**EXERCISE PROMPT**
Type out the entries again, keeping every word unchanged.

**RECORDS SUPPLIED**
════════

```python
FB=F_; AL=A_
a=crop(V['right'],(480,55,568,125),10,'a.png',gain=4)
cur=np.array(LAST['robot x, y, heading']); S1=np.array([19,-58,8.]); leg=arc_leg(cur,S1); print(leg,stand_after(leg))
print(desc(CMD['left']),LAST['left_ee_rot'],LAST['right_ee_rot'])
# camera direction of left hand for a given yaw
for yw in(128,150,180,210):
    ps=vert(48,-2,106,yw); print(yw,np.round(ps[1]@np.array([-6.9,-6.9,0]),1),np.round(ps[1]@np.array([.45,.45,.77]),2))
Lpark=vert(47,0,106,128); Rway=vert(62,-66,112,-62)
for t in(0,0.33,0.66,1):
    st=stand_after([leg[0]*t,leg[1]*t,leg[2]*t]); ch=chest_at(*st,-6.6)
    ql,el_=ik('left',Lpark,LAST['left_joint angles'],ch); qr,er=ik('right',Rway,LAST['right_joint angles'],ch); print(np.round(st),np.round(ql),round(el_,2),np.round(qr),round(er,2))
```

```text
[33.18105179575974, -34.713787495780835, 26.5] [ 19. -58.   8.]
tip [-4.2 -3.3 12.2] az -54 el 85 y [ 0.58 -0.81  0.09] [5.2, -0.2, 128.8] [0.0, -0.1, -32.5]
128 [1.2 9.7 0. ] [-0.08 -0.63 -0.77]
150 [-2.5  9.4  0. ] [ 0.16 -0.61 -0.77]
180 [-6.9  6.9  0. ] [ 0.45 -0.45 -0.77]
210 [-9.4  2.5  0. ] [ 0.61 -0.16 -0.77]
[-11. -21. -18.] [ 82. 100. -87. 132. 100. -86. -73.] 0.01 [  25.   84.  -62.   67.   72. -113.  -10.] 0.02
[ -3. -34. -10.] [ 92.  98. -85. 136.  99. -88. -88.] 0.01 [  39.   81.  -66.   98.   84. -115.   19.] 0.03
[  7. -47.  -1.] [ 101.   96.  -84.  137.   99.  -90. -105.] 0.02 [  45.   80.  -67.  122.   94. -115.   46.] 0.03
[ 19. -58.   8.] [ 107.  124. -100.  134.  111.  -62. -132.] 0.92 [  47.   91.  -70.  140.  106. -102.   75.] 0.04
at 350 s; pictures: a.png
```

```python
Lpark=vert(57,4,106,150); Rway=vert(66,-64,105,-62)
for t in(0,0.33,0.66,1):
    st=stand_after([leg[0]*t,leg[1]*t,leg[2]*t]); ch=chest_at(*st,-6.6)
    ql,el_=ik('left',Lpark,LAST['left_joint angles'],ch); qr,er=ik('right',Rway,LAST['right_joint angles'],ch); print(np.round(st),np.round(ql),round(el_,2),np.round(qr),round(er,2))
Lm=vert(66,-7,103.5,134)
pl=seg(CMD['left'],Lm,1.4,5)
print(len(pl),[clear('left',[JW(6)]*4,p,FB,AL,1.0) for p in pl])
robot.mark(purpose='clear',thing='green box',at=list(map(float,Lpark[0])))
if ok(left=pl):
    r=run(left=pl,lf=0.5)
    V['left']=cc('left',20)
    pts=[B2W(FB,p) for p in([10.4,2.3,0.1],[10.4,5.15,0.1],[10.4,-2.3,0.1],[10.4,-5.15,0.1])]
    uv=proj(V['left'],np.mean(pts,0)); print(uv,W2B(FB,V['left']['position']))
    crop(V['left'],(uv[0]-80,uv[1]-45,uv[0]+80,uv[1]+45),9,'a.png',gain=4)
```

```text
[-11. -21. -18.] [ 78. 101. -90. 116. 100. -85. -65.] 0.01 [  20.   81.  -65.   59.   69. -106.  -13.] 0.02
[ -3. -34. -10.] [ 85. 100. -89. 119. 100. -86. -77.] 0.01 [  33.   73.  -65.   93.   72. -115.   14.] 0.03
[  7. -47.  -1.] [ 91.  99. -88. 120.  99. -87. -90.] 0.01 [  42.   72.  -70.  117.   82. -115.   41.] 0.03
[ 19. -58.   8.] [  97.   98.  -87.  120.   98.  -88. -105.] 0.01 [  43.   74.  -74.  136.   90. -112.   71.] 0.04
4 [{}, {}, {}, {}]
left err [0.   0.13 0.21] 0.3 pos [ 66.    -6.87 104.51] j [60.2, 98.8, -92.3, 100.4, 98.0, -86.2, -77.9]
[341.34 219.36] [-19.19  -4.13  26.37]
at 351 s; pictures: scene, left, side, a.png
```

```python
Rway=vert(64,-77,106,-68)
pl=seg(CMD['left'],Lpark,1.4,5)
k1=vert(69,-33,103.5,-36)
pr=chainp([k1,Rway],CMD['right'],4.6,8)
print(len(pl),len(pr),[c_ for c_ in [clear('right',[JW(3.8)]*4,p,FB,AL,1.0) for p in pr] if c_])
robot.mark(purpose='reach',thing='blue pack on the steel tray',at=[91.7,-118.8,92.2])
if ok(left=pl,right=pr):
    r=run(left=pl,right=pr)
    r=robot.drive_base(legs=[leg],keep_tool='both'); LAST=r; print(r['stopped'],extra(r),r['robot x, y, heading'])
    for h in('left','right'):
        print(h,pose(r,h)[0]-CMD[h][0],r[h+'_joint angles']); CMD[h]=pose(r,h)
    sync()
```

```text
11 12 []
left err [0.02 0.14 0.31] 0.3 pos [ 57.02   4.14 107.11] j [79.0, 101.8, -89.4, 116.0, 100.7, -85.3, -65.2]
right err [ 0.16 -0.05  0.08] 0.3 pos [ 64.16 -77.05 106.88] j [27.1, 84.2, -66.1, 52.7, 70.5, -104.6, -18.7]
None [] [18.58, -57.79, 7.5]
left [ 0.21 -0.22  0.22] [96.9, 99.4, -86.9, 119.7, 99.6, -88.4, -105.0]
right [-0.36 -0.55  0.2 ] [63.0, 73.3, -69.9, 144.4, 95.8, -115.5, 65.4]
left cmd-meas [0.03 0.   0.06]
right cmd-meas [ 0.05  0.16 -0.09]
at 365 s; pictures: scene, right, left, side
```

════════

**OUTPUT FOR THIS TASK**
```python
FB=F_; AL=A_
a=crop(V['right'],(480,55,568,125),10,'a.png',gain=4)
cur=np.array(LAST['robot x, y, heading']); S1=np.array([19,-58,8.]); leg=arc_leg(cur,S1); print(leg,stand_after(leg))
print(desc(CMD['left']),LAST['left_ee_rot'],LAST['right_ee_rot'])
# camera direction of left hand for a given yaw
for yw in(128,150,180,210):
    ps=vert(48,-2,106,yw); print(yw,np.round(ps[1]@np.array([-6.9,-6.9,0]),1),np.round(ps[1]@np.array([.45,.45,.77]),2))
Lpark=vert(47,0,106,128); Rway=vert(62,-66,112,-62)
for t in(0,0.33,0.66,1):
    st=stand_after([leg[0]*t,leg[1]*t,leg[2]*t]); ch=chest_at(*st,-6.6)
    ql,el_=ik('left',Lpark,LAST['left_joint angles'],ch); qr,er=ik('right',Rway,LAST['right_joint angles'],ch); print(np.round(st),np.round(ql),round(el_,2),np.round(qr),round(er,2))
```

```text
[33.18105179575974, -34.713787495780835, 26.5] [ 19. -58.   8.]
tip [-4.2 -3.3 12.2] az -54 el 85 y [ 0.58 -0.81  0.09] [5.2, -0.2, 128.8] [0.0, -0.1, -32.5]
128 [1.2 9.7 0. ] [-0.08 -0.63 -0.77]
150 [-2.5  9.4  0. ] [ 0.16 -0.61 -0.77]
180 [-6.9  6.9  0. ] [ 0.45 -0.45 -0.77]
210 [-9.4  2.5  0. ] [ 0.61 -0.16 -0.77]
[-11. -21. -18.] [ 82. 100. -87. 132. 100. -86. -73.] 0.01 [  25.   84.  -62.   67.   72. -113.  -10.] 0.02
[ -3. -34. -10.] [ 92.  98. -85. 136.  99. -88. -88.] 0.01 [  39.   81.  -66.   98.   84. -115.   19.] 0.03
[  7. -47.  -1.] [ 101.   96.  -84.  137.   99.  -90. -105.] 0.02 [  45.   80.  -67.  122.   94. -115.   46.] 0.03
[ 19. -58.   8.] [ 107.  124. -100.  134.  111.  -62. -132.] 0.92 [  47.   91.  -70.  140.  106. -102.   75.] 0.04
at 350 s; pictures: a.png
```

```python
Lpark=vert(57,4,106,150); Rway=vert(66,-64,105,-62)
for t in(0,0.33,0.66,1):
    st=stand_after([leg[0]*t,leg[1]*t,leg[2]*t]); ch=chest_at(*st,-6.6)
    ql,el_=ik('left',Lpark,LAST['left_joint angles'],ch); qr,er=ik('right',Rway,LAST['right_joint angles'],ch); print(np.round(st),np.round(ql),round(el_,2),np.round(qr),round(er,2))
Lm=vert(66,-7,103.5,134)
pl=seg(CMD['left'],Lm,1.4,5)
print(len(pl),[clear('left',[JW(6)]*4,p,FB,AL,1.0) for p in pl])
robot.mark(purpose='clear',thing='green box',at=list(map(float,Lpark[0])))
if ok(left=pl):
    r=run(left=pl,lf=0.5)
    V['left']=cc('left',20)
    pts=[B2W(FB,p) for p in([10.4,2.3,0.1],[10.4,5.15,0.1],[10.4,-2.3,0.1],[10.4,-5.15,0.1])]
    uv=proj(V['left'],np.mean(pts,0)); print(uv,W2B(FB,V['left']['position']))
    crop(V['left'],(uv[0]-80,uv[1]-45,uv[0]+80,uv[1]+45),9,'a.png',gain=4)
```

```text
[-11. -21. -18.] [ 78. 101. -90. 116. 100. -85. -65.] 0.01 [  20.   81.  -65.   59.   69. -106.  -13.] 0.02
[ -3. -34. -10.] [ 85. 100. -89. 119. 100. -86. -77.] 0.01 [  33.   73.  -65.   93.   72. -115.   14.] 0.03
[  7. -47.  -1.] [ 91.  99. -88. 120.  99. -87. -90.] 0.01 [  42.   72.  -70.  117.   82. -115.   41.] 0.03
[ 19. -58.   8.] [  97.   98.  -87.  120.   98.  -88. -105.] 0.01 [  43.   74.  -74.  136.   90. -112.   71.] 0.04
4 [{}, {}, {}, {}]
left err [0.   0.13 0.21] 0.3 pos [ 66.    -6.87 104.51] j [60.2, 98.8, -92.3, 100.4, 98.0, -86.2, -77.9]
[341.34 219.36] [-19.19  -4.13  26.37]
at 351 s; pictures: scene, left, side, a.png
```

```python
Rway=vert(64,-77,106,-68)
pl=seg(CMD['left'],Lpark,1.4,5)
k1=vert(69,-33,103.5,-36)
pr=chainp([k1,Rway],CMD['right'],4.6,8)
print(len(pl),len(pr),[c_ for c_ in [clear('right',[JW(3.8)]*4,p,FB,AL,1.0) for p in pr] if c_])
robot.mark(purpose='reach',thing='blue pack on the steel tray',at=[91.7,-118.8,92.2])
if ok(left=pl,right=pr):
    r=run(left=pl,right=pr)
    r=robot.drive_base(legs=[leg],keep_tool='both'); LAST=r; print(r['stopped'],extra(r),r['robot x, y, heading'])
    for h in('left','right'):
        print(h,pose(r,h)[0]-CMD[h][0],r[h+'_joint angles']); CMD[h]=pose(r,h)
    sync()
```

```text
11 12 []
left err [0.02 0.14 0.31] 0.3 pos [ 57.02   4.14 107.11] j [79.0, 101.8, -89.4, 116.0, 100.7, -85.3, -65.2]
right err [ 0.16 -0.05  0.08] 0.3 pos [ 64.16 -77.05 106.88] j [27.1, 84.2, -66.1, 52.7, 70.5, -104.6, -18.7]
None [] [18.58, -57.79, 7.5]
left [ 0.21 -0.22  0.22] [96.9, 99.4, -86.9, 119.7, 99.6, -88.4, -105.0]
right [-0.36 -0.55  0.2 ] [63.0, 73.3, -69.9, 144.4, 95.8, -115.5, 65.4]
left cmd-meas [0.03 0.   0.06]
right cmd-meas [ 0.05  0.16 -0.09]
at 365 s; pictures: scene, right, left, side
```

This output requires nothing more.